Julie Cencula Olberding, Ph.D., Graduate Program Director


Program Description

The Master of Public Administration (MPA) is an applied 39 credit hour degree designed to prepare students for careers in public service and public management. Students have to complete nine core courses (27 semester hours) and choose one area of concentration (12 semester hours). Classes are small, permitting faculty to personalize instruction and allowing students to develop interpersonal, technical, and quantitative skills necessary for competitive employment in the public and related sectors. It is the only MPA program in the Northern Kentucky and Greater Cincinnati region. Also, it is accredited by the Network of Schools of Public Policy, Affairs, and Administration (NASPAA), one of only seven in the state of Kentucky.

The program takes approximately two-and-a-half years with students enrolling in six credit hours per semester in the fall, spring and summer semesters. Students can accelerate this pace by attending full-time (9+ hours per semester), or students can slow that pace to three years or longer by not enrolling in summer sessions. Note that all courses counting towards the MPA degree must be taken within six years of beginning the program.

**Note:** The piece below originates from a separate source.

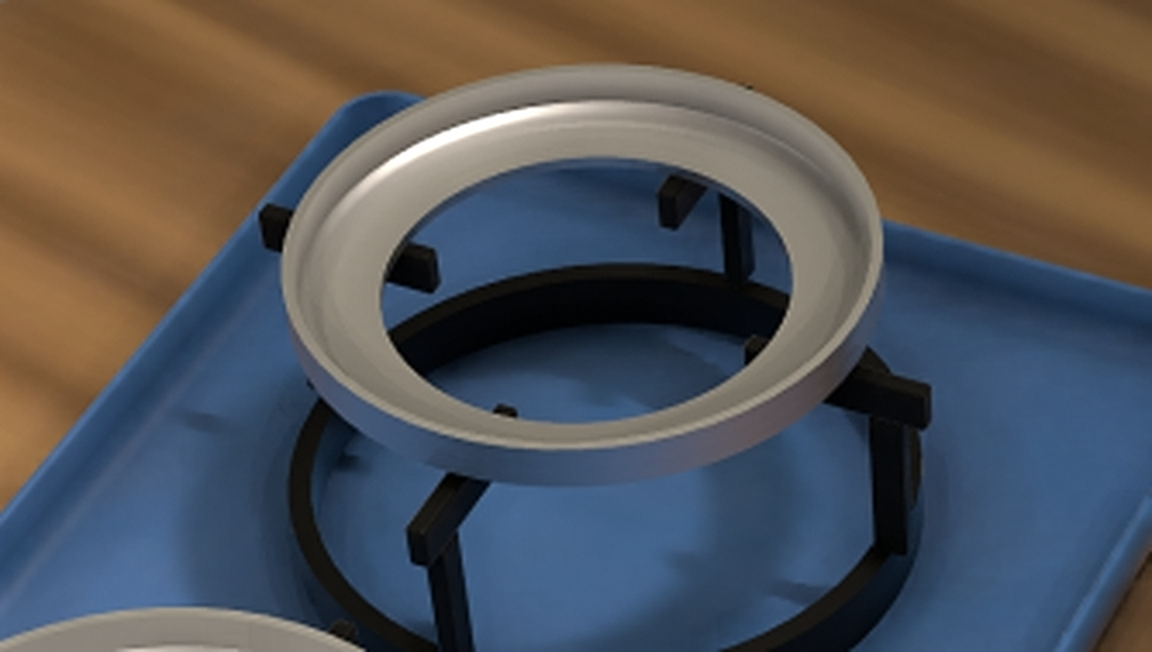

Offered at night and on Saturdays, the program is suited for mature, career-oriented persons working in the public or nonprofit sectors. The courses typically are taught in three-hour blocks and include a mix of lecture, seminar, small group, laboratory, and/or field work. Selected courses are offered in more non-traditional formats including online, independent research, and travel to local, national, or international sites. For more current information about the MPA program consult our website at mpa.nku.edu.

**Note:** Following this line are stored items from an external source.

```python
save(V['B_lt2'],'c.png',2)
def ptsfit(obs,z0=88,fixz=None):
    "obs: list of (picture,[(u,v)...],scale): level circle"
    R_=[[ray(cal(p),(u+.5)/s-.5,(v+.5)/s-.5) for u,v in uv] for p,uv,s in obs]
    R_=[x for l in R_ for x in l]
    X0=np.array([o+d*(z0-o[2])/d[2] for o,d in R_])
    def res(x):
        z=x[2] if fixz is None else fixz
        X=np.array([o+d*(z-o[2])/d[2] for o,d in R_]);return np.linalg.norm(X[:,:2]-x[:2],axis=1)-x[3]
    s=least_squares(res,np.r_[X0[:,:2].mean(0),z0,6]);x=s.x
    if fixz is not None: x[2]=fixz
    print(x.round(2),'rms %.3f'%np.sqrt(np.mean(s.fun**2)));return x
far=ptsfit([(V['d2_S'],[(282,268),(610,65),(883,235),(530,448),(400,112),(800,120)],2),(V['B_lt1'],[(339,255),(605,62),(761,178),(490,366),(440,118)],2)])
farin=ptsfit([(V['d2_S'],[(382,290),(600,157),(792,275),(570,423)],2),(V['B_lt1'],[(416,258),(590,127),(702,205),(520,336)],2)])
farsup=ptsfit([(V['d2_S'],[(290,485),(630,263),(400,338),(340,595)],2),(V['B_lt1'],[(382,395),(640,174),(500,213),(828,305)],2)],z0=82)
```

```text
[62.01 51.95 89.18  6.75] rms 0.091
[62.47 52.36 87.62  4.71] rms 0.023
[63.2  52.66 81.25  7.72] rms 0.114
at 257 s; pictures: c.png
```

In addition to the MPA degree, the department offers a Nonprofit Management graduate certificate. The certificate requires a total of 18 semester hours consisting of nine semester hours in core courses and nine semester hours in electives selected by the student from a variety of offerings. For more current information about the certificate consult our website at npm.nku.edu.

Office of the MPA Program

The main office of the MPA program is currently 125 Landrum Academic Center. For more information call (859) 572-5326, e-mail mpa@nku.edu or visit our website at mpa.nku.edu.

Program Mission Statement

The MPA program provides professional managerial, communication and human relations skills and knowledge in preparation for or advancement in a variety of public sector and related careers. The program advances public sector values of effectiveness, efficiency, honesty, accountability, fairness, diversity and public service in the curriculum, extra-curricular events and speakers, and through partnerships with area practitioners through the MPA Advisory Board, the American Society for Public Administration (ASPA), and other professional associations and individuals.

The goal of the program is to develop competent public service practitioners to serve governments, nonprofit organizations and citizens in the Northern Kentucky and Greater Cincinnati metropolitan region and beyond.

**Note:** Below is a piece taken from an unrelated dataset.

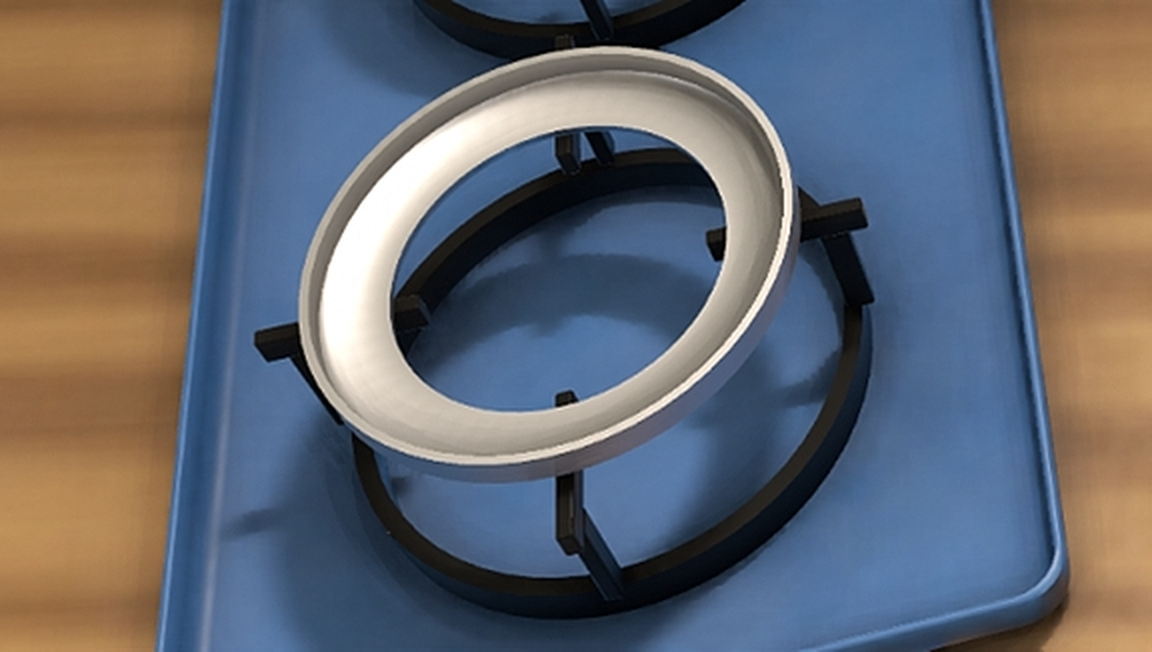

The MPA program’s core objectives are to:

  1. Provide fundamental managerial and analytical skills to be applied to the public sector in the areas of policy evaluation, human resource management, organizational development and behavior, and financial management and budgeting.
  2. Develop analytical competencies including thinking critically about social issues and potential strategies to address them, collecting and analyzing relevant information, and communicating it effectively.
  3. Cultivate a strong sense of public sector values and ethical behavior within the public sector work environment.
  4. Enhance abilities to organize information and ideas and to communicate them effectively, both in written reports and in oral presentations.
  5. Provide certain specialized skills, knowledge and competency in the areas of concentration.

Learning Outcomes

  1. The ability to lead and manage in public governance.
    1. Understand the uniqueness of the public sector in terms of the policy environment, organizational structure, values and requisite competencies.
    2. Develop skill sets that demonstrate the ability to manage human, financial, information technology, and other resources.
    3. Inform and increase awareness of critical issues that the public sector faces and their implications for managing and leading public sector organizations.
  2. The ability to participate in and contribute to the policy process.
    1. Learn various theories and models of public policy making and implementation.
    2. Develop and apply analytical skills in a policy making setting.
    3. Understand the politics of public policy regarding various stakeholders’ influence in the process.
    4. Demonstrate the skill to communicate to stakeholders the impacts, outcomes and influences of policy problems and issues.
    5. Develop the ability to read statutes, ordinances, and case law and apply these skills within a given public administrator’s scope of responsibility.
  3. The ability to analyze, synthesize, think critically, solve problems and make decisions.
    1. Enhance skill sets that allow for the analysis and synthesis of critical thinking and problem solving.
    2. Demonstrate through the use of memoranda, technical reports, research reports and issue papers the skills to analyze and process information and present it effectively to aid in decision making.
    3. Comprehend the fiscal implications of public sector decisions on the citizenry.
  4. The ability to articulate and apply a public service perspective.
    1. Cultivate core values of public service, effectiveness, efficiency, honesty, accountability, fairness and diversity through analysis of hypothetical or applied case studies and scenarios.
    2. Understand the rights of citizens and public sector employees.
  5. The ability to communicate and interact productively with a diverse and changing workforce and citizenry.
    1. Develop increased awareness of diversity in society and the workforce in terms of gender, religion, ethnicity, sexual orientation and disabilities.
    2. Recognize diversity in society and the workforce and apply strategies and processes to manage it.
    3. Cultivate effective team building skills.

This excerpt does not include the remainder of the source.